What about freedoms in the workplace, where most adults spend the majority of their waking hours? After all, Florida is an at-will employment state, meaning workers can be fired by their boss anytime, for any reason — not only a tyrannical power for anyone to have over a person and to potentially abuse, but one that chills any employee’s ability to speak freely. Given DeSantis has said he wants a “workers’ bill of rights,” this would probably be one of his top priorities. Right?

No, as it turns out. What DeSantis was actually talking about was a bill of rights that lets workers opt out of having to wear masks. DeSantis based this on what the workers themselves supposedly want, even though as late as April, a majority of Floridians supported mask mandates. But even if we accept the dubious idea that all workers unanimously oppose wearing masks at work, it’s absurd to believe this is a higher priority for them than not being arbitrarily fired for whatever spurious reason. It’s a depressingly accurate reflection of how stunted DeSantis’s definition of “freedom” really is.

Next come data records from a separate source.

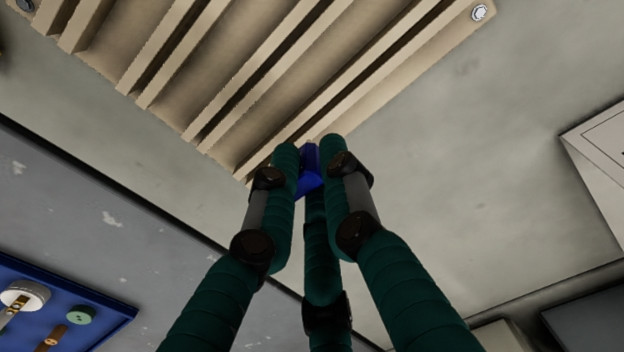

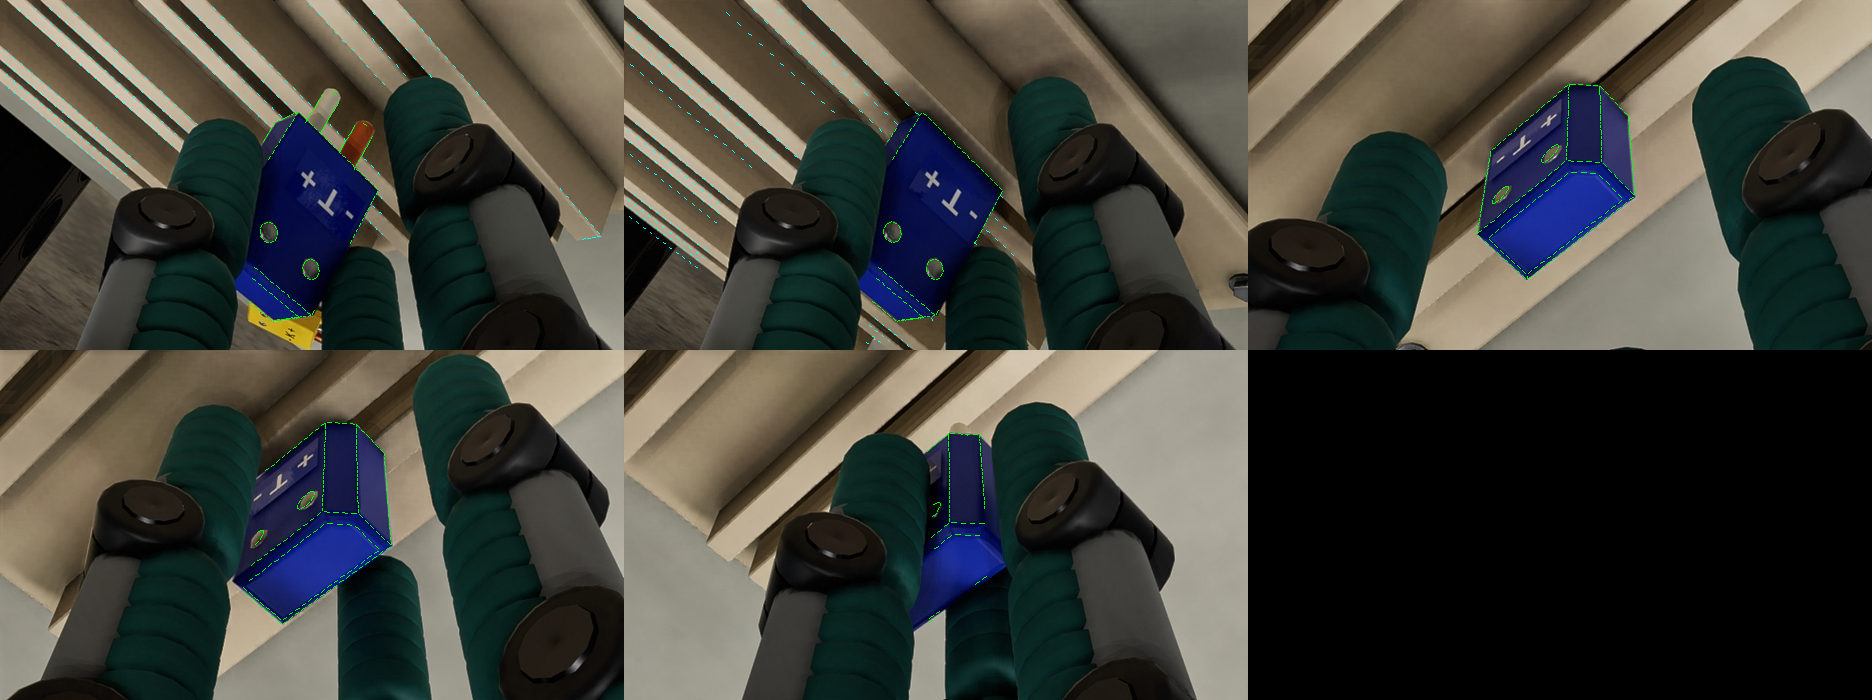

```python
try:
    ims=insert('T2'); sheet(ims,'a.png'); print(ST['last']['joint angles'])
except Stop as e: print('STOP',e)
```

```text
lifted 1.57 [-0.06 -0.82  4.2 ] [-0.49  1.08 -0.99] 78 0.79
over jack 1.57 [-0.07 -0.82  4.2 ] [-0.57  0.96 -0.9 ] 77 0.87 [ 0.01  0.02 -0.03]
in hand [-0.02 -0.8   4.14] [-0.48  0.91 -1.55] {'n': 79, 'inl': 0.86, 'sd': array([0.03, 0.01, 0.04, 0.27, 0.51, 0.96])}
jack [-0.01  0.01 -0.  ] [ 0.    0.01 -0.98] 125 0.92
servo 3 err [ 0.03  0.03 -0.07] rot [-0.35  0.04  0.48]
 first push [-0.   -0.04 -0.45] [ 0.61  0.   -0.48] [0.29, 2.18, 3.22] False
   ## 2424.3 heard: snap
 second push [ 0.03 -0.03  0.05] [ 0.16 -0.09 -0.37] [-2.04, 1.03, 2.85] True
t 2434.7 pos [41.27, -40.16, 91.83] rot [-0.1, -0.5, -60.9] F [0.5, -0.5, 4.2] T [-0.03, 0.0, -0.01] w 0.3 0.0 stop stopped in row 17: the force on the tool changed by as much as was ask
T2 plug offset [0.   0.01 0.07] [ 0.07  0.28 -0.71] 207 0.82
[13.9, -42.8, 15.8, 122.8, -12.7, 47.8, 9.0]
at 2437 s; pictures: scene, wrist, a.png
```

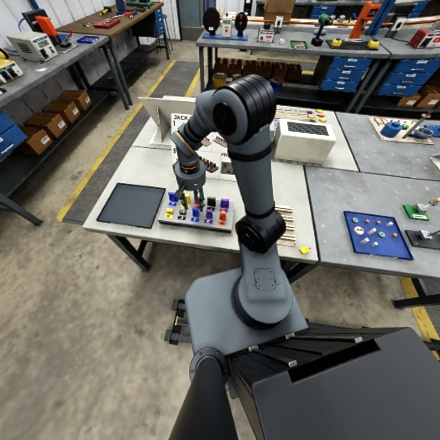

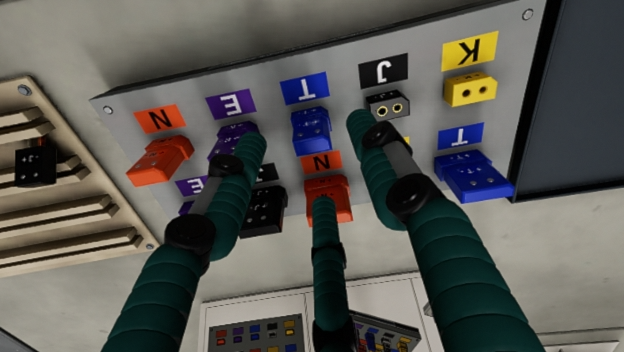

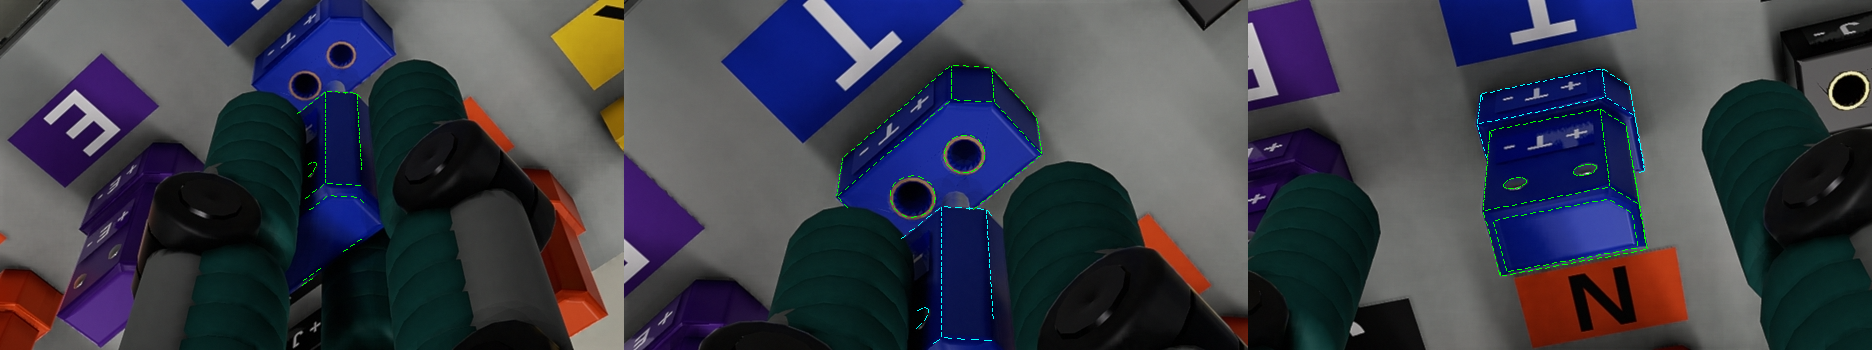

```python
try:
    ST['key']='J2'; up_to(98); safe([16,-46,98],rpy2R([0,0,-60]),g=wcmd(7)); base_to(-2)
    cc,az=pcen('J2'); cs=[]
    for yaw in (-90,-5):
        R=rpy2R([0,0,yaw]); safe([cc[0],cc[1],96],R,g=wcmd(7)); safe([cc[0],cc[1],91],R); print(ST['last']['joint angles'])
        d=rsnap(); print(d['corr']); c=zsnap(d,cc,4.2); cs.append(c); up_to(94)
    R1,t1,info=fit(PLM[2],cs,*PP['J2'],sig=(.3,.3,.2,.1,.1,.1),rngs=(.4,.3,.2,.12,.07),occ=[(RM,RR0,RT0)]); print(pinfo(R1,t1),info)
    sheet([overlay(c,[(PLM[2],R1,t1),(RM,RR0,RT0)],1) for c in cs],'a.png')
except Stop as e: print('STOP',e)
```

Similarly, for all his opposition to mask and vaccine mandates, DeSantis isn’t opposed to all government mandates. He’s perfectly happy to mandate that women carry an unwanted pregnancy to term if they find out about it after fifteen weeks, even if they were impregnated as a result of rape, incest, or human trafficking, wasting no time in taking advantage of the Supreme Court’s strike down of Roe v. Wade. Thankfully, a Florida judge blocked the law for now, though DeSantis isn’t giving up, appealing the ruling and hoping to eventually have it be the law of the land in his state.

Still, if nothing else, at least Floridians can party and live in exuberance without pandemic-era restrictions on their personal behavior, can’t they? Well, not completely, because one of the other bills DeSantis signed into law this year makes it illegal to play music or any other audio if it can be heard twenty-five feet away or farther, with the state’s police already starting to issue warnings and tickets to violators.

This is Florida under Ron DeSantis: you don’t have to get a vaccine, but you do have to give birth to a baby if you’re raped. You don’t have to wear a mask at work, but your boss can fire you for no reason whenever they want. You don’t have to go to diversity training, but your kids can’t disclose their sexual identity. You don’t have to stay at home during a pandemic, but if the government does something you don’t like, they’ll lock you up for protesting — or for partying a little too loud in your car.

DeSantis and his fans clearly have a very different definition of freedom than the rest of us.